Just as the women nervously squeeze their bags of jewels matching their nail polish, the governor relates what happened « that night, » September 20, 2008, when the Marriott Hotel, a veritable Islamabad institution, was shattered by a great explosion that killed over 60 and wounded over 200. What editorialists baptized « the Pakistani September 11, » hoping that the terrible event would arouse a massive rejection of Islamic terrorism … which did not occur. « In the presidential palace, the noise was such we believed we were the target of a rocket attack. We were smoking Romeo and Juliettes and I said to the president: ‘Let’s enjoy our cigars; these are our last ones.' »
Elsewhere, in another salon of Lahore’s higher bourgeoisie, the weakness of the new president’s hold on power – contested even within his own party and distrusted by the army – and the war underway in the tribal zones provide the substance of conversations. Without forgetting, naturally, the attacks that now extend well beyond the regions bordering on Afghanistan, affecting even Lahore, the most peaceful city in Pakistan. The party ends on the melancholy accents of a qawwal singer, whose mystical incantations the women take up, when, suddenly, Imran Khan, former captain of the national cricket team and a popular idol since Pakistan’s victory in the 1992 World Cup, bursts in and, without any ceremony, imposes silence on the Sufi artist.
The former champion, a member of Parliament, lays out an appalling picture of Pakistan’s situation: « The majority of Pakistanis who come to see me think that the Americans are in the process of making war against Islam and that we must support the Taliban. And the army, hard hit by the economic crisis and which wages this war grudgingly, is on the verge of revolt. In the Qorum tribal region, Shiites, supported by Iran, are fighting Sunnis. Al-Qaeda is in the process of succeeding beyond its dreams … »
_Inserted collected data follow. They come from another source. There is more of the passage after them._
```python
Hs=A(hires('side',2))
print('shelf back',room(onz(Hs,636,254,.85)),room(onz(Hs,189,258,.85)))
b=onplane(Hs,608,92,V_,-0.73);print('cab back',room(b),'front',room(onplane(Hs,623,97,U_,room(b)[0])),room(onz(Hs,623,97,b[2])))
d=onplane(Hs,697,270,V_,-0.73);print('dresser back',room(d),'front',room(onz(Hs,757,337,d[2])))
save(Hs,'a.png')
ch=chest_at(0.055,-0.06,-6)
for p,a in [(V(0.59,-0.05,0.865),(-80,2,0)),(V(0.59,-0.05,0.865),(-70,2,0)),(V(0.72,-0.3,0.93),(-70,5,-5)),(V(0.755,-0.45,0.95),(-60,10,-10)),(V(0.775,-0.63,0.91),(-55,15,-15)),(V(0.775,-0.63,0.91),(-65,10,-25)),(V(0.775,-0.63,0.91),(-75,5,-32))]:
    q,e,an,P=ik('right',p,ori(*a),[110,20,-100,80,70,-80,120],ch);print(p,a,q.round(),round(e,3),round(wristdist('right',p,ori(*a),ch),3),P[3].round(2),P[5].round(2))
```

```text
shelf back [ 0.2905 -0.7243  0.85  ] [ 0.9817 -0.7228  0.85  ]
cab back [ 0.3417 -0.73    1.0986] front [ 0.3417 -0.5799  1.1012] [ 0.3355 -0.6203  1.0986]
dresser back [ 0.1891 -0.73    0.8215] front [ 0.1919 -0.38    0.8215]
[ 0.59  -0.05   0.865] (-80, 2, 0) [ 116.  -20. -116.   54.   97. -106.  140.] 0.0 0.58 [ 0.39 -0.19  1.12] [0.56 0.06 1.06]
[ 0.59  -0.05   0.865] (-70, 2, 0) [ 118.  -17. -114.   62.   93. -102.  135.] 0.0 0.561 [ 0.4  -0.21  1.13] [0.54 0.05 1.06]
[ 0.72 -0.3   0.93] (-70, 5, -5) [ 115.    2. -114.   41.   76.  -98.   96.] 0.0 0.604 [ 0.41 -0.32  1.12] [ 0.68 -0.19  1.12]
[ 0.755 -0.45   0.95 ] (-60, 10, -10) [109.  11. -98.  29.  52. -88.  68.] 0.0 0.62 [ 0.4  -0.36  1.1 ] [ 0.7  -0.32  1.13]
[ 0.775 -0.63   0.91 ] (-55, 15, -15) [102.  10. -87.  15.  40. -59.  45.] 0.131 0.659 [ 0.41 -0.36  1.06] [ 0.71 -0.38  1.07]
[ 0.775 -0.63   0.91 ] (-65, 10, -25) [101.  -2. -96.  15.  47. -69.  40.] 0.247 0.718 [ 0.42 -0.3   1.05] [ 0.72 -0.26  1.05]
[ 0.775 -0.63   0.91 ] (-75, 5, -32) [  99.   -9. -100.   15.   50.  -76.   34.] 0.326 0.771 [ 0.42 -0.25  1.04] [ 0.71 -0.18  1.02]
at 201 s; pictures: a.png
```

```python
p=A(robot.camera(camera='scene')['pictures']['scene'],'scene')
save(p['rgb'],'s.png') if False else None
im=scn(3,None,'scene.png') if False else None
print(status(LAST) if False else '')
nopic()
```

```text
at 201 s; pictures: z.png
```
« What must be done? » a desperate guest asks him. « The Americans must leave, » the cricketer answers, quick as a flash. Resentment against the West and the American ally is never far, even in these milieus where almost everyone has dual Pakistani-American citizenship, just in case … As with this frontline politician who protests his loyalty to « his American friends, » but is exasperated by the American Ambassador – omnipresent in the power circles of this high-risk country – Anne Patterson’s recent visit. High-risk Pakistan possesses the atomic bomb, shelters al-Qaeda’s general headquarters and boasts empty government coffers. « The ambassador repeated to me that we must liquidate all the extremists. As though that were easy! » the politician protests. « The Americans don’t understand anything about anything. What are they going to do? Launch B-52s into the tribal regions? That place is not Pakistan and they want to send us in to clean it out! You have to know that the people who live there don’t have our laws or our customs: if you kill a resident of that region, he will be revenged, even five hundred years later … This war will never end. »
Very quickly, the hatred this man from the most pro-American government the country has ever known feels for Afghan President Hamid Karzaï and, above all, his hatred of India – against which Pakistan must protect itself « whatever it costs » – emerge. Whatever it costs, i.e., to the point of continuing to welcome the Afghan Taliban. All the more so since the United States concluded a nuclear agreement with India, Pakistan’s traditional enemy …
Four hundred kilometers northwest of Lahore, Peshawar is another world. Here, in one of the country’s oldest cities, at the eastern extremity of the Khyber Pass, is where the Taliban and the country’s secret services in the region have elected to take up residence.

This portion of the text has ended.